Quelques centaines d’euros, et des connaissances techniques de base : voilà les seuls outils nécessaires pour suivre à la trace les déplacements et les actions d’un particulier, par le biais des publicités ciblées qui s’affichent dans les applications mobiles de nos téléphones. C’est la conclusion d’une très complète étude (PDF) menée par des chercheurs de l’université de Washington, publiée dans le magazine IEEE Security & Privacy.

Le système testé par les chercheurs, simple et peu coûteux, se base sur les capacités de ciblage toujours plus fines proposées par les plates-formes publicitaires dites « DSP » (demand side platform). Ces intermédiaires du monde de la publicité en ligne font l’interface entre la demande d’un annonceur et des milliers de sites et d’applications qui proposent d’afficher de la publicité ciblée en temps réel. L’annonceur choisit la population à qui il souhaite présenter sa publicité en fonction de critères plus ou moins larges (centres d’intérêt, géolocalisation, âge, sexe, etc.) et le DSP se charge de « trouver » des internautes correspondant à ce profil.

Par le numéro d’identifiant publicitaire

Mais ce ciblage très fin peut facilement être utilisé pour traquer un internaute précis. Pour ce faire, il faut dans certains cas obtenir le numéro d’identifiant publicitaire de son téléphone – seule partie de la procédure un peu complexe. Une fois la « cible » identifiée, une vaste gamme de techniques d’espionnage est alors possible. Il est par exemple imaginable de savoir quand une personne se rend dans un lieu précis, de suivre grossièrement ses déplacements au fil de la journée, ou encore de savoir si elle utilise des applications de rencontre ou de prière.

Le simple fait que la publicité s’affiche suffit à préciser la localisation

Le protocole utilisé par les chercheurs reste en partie grossier – pour que cette « attaque publicitaire » fonctionne, il faut que l’internaute ouvre une application et que la publicité s’affiche. Il ne s’agit donc pas d’une surveillance permanente ou infaillible, mais les chercheurs eux-mêmes ont constaté qu’elle pouvait être extrêmement précise, en fournissant une géolocalisation à huit mètres près de leurs « cibles », le tout sans que la personne espionnée ait besoin de cliquer sur une publicité, le simple fait qu’elle s’affiche suffit à préciser la localisation.

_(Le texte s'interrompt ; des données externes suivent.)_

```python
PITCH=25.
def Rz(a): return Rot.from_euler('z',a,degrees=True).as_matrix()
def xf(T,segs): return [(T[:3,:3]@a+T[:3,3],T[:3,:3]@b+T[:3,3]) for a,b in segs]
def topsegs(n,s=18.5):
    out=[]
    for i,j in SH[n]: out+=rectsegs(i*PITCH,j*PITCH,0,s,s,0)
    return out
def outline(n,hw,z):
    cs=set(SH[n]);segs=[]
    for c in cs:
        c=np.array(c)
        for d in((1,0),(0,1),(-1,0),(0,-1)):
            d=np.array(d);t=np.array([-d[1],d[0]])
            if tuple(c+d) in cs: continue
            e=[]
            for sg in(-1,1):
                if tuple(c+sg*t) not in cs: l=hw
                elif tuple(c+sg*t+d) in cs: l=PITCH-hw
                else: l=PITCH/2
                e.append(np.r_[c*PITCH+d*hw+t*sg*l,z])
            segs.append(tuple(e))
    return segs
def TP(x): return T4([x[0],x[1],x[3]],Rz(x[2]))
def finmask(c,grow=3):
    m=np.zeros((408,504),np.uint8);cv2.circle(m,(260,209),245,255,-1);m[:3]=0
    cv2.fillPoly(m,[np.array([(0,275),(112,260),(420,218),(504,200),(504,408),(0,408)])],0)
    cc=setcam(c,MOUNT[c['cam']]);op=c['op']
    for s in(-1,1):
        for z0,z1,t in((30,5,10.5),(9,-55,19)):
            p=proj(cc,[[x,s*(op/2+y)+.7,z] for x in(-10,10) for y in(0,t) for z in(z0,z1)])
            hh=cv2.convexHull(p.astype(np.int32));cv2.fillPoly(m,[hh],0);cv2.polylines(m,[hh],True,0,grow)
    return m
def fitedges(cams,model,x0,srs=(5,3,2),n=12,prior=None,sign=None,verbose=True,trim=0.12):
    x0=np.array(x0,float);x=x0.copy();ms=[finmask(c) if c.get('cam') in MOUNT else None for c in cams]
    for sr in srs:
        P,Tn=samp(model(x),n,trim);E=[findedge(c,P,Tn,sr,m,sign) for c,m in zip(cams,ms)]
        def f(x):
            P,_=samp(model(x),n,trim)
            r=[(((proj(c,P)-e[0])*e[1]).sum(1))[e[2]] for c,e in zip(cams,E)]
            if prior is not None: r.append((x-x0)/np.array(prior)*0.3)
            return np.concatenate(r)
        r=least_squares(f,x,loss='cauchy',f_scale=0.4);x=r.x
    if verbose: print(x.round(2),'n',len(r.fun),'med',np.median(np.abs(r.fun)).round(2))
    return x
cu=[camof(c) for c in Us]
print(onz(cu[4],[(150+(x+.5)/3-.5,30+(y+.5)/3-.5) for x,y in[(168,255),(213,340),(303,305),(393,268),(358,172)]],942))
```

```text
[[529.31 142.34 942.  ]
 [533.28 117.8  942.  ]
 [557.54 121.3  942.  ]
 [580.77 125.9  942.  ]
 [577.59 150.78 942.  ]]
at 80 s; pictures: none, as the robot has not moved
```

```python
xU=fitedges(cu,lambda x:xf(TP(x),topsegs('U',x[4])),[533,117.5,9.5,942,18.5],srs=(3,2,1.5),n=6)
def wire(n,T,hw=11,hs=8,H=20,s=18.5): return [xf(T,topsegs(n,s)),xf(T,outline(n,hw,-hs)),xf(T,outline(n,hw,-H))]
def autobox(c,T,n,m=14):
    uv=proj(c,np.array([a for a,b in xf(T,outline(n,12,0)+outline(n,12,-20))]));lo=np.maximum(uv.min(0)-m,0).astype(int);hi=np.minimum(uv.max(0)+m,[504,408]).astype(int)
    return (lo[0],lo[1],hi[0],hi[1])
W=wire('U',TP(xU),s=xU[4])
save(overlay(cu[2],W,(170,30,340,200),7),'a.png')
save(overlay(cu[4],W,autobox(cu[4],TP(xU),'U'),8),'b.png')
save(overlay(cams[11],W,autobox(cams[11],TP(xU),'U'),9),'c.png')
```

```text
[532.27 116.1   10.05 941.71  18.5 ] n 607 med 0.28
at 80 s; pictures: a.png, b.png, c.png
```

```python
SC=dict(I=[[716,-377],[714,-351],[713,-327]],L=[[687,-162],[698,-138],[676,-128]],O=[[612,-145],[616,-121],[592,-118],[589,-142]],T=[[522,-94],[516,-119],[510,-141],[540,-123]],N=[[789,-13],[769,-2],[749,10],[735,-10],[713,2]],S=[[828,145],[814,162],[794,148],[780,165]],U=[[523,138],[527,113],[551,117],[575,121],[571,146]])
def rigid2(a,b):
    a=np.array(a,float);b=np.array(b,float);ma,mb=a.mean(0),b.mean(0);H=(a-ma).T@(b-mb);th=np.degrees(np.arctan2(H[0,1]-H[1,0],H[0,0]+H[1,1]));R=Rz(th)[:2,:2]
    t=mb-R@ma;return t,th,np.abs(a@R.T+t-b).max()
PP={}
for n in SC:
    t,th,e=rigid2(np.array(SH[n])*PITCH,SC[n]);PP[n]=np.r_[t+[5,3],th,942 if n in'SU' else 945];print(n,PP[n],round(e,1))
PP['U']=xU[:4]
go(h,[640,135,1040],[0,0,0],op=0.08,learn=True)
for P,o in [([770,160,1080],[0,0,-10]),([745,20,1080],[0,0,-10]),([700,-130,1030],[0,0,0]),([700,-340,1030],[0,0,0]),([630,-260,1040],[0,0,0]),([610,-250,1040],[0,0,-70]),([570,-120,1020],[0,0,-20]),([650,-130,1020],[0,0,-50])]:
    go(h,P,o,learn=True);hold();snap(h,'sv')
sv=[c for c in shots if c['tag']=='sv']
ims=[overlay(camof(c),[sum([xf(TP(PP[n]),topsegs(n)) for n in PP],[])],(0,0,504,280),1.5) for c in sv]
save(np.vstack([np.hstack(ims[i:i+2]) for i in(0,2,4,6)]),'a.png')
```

Le fait que les publicités ciblées représentent un danger pour la vie privée est loin d’être une révélation. Les documents rendus publics par le lanceur d’alerte Edward Snowden en 2013 montraient déjà que l’agence nationale de la sécurité américaine, la NSA, tirait parti de l’infrastructure publicitaire pour collecter massivement des données personnelles sur les internautes. Mais les chercheurs de l’université de Washington démontrent qu’il n’y a pas besoin d’avoir les capacités techniques d’une agence de renseignement pour exploiter ces données.

A la portée de tous, sans moyens importants

Les scénarios d’attaque décrits par les chercheurs sont à la portée de tout particulier ou groupe ne disposant pas d’importants moyens. Notamment parce que le système de « double enchères » qui prévaut sur le marché publicitaire – l’annonceur ne paye que le prix de la deuxième enchère la plus élevée – a rendu les publicités ciblées très bon marché, tant qu’elles ne cherchent pas à cibler des groupes démographiques très courus des annonceurs. Afficher une publicité à destination d’une personne ou d’autres situées dans un espace géographique très limité ne coûte que quelques centimes d’euro.

Plus inquiétant encore, les chercheurs notent que les contrôles que sont censés exercer les DSP sur les demandes de leurs clients sont au mieux lacunaires. Certaines des sociétés dont les services ont été utilisés pour cette expérience ne contrôlent que très marginalement le contenu des publicités qui leur sont soumises. Et « alors que nous avons envoyé des demandes très étranges par rapport à celles qu’enverrait un annonceur normal, nous n’avons jamais reçu aucun avertissement ou retour négatif des DSP durant les trois mois d’utilisation », affirment les chercheurs.